Un Vitali in forma per una storia breve ma esilarante.

Zia Antonia sapeva di menta scricciolo1970

scricciolo1970 - 21/10/2013 22:18

voto 5 su 5 5

Un libro leggermente diverso dagli altri di Vitali, ma non per questo meno bello. sempre molto intrigante e come al solito si legge d'un fiato per sapere come va a finire. Sonia

Zia Antonia sapeva di menta annalisa.albarello

Annalisa Albarello - 20/10/2013 16:49

voto 4 su 5 4

Una trama vincente, seppure estremamente semplice, costellata di pochi personaggi ben caratterizzati, che l'autore si diverte a far diventare un po' delle "macchiette". Da leggere d'un fiato, con spensieratezza.

Zia Antonia sapeva di menta luca.luderin

luca luderin - 11/10/2013 16:19

voto 3 su 5 3

Meno entusiasmante del solito, almeno a mio parere, ma pur sempre godibilissimo

Zia Antonia sapeva di menta

Anonimo - 21/04/2012 12:52

voto 4 su 5 4

una sola parola: stupendo. non leggevo un libro così semplice, così scorrevole e nello stesso tempo così accattivante da tanto tempo.

Zia Antonia sapeva di menta

Anonimo - 07/04/2012 10:19

voto 4 su 5 4

Un giallo diverso dal solito, senza omicidi, molto delicato con un certo che di humor che fa immaginare fatti e condividere emozioni che fanno 'correre' fino alla fine per conoscere come sono andate realmente le cose e sapere se coincide con quello che avevamo immaginato!!!! Zia Antonia sapeva di menta perchè adorava mangiare mentine.
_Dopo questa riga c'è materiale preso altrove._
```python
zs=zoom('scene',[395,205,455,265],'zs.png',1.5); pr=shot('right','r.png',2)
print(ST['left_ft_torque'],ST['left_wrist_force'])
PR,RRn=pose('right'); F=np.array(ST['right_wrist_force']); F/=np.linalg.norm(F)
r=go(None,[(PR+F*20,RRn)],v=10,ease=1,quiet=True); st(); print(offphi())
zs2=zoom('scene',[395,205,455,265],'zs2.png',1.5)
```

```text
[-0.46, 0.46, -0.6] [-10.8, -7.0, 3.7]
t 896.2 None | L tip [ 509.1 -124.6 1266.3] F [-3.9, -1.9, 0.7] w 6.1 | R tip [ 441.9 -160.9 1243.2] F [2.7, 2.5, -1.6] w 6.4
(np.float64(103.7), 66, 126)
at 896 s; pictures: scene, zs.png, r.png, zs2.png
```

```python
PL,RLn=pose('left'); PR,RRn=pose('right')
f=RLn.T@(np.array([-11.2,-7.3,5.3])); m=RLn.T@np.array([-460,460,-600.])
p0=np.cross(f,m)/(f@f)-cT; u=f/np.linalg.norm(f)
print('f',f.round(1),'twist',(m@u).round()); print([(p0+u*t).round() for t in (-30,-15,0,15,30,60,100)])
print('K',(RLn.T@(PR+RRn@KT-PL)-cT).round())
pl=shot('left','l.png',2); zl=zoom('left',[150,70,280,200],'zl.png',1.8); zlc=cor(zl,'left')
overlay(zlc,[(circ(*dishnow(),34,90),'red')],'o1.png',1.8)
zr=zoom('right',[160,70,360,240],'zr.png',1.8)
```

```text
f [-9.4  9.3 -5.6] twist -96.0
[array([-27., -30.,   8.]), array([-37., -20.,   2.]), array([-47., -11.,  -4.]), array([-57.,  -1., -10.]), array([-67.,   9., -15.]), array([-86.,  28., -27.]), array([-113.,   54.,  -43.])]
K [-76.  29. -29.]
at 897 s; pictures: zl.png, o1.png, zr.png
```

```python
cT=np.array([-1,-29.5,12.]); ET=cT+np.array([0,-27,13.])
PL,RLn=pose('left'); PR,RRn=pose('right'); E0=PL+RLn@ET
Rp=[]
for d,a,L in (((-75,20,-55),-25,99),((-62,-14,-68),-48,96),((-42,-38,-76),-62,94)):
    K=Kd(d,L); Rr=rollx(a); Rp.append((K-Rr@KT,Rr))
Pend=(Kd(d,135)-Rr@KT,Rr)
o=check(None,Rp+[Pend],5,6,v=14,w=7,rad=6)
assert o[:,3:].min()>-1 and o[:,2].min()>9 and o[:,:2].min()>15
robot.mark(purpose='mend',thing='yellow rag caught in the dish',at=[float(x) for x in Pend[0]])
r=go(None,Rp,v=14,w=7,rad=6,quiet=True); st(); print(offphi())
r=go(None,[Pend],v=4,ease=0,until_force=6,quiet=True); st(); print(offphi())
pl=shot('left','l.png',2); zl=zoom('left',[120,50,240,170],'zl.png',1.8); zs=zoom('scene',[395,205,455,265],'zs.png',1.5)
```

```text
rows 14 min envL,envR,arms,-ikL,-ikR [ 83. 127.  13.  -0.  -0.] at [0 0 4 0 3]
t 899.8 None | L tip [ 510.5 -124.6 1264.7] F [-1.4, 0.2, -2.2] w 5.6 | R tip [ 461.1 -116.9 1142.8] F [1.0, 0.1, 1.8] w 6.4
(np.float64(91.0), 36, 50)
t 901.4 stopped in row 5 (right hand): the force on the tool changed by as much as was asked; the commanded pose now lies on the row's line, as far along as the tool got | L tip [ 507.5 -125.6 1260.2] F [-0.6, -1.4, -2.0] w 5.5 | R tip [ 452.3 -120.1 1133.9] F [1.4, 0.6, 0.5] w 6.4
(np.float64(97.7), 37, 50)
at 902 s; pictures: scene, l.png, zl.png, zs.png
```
Da alcuni anni vive in una casa di riposo gestita da suore. Zia Antonia ha due nipoti: Ernesto ed Antonio. Antonio è sposato con Augusta. Non parla con Antonia né con il fratello Ernesto da diversi anni. All'improvviso e segretamente, Antonio vuole tentare di riallacciare i rapporti con la zia, ma questa al momento non sembra considerarlo. Ernesto è un buono, tanto buono che può definirsi un ingenuo. Da quando la zia è nella casa di riposo vive solo. Un giorno nella stanza di zia Antonia vi è odore, puzza, di aglio. Strano. All'improvviso l'anziana signora smette di mangiare e di parlare. Non si sa il motivo finchè non interviene il dottore, a cui viene raccontato il perchè di tali privazioni‿ Un segreto. Indagano la Madre Superiora ed il dottore, dietro richiesta/approvazione di Ernesto. E quando i tasselli sembra che si stiano mettendo a posto... Ecco il colpo di scena!

Zia Antonia sapeva di menta

Anonimo - 23/01/2012 10:07

voto 4 su 5 4

Piacevolissimo e svelto racconto, da leggere d'un fiato, coi personaggi caratteristici della penna di Vitali: veri e nitidi.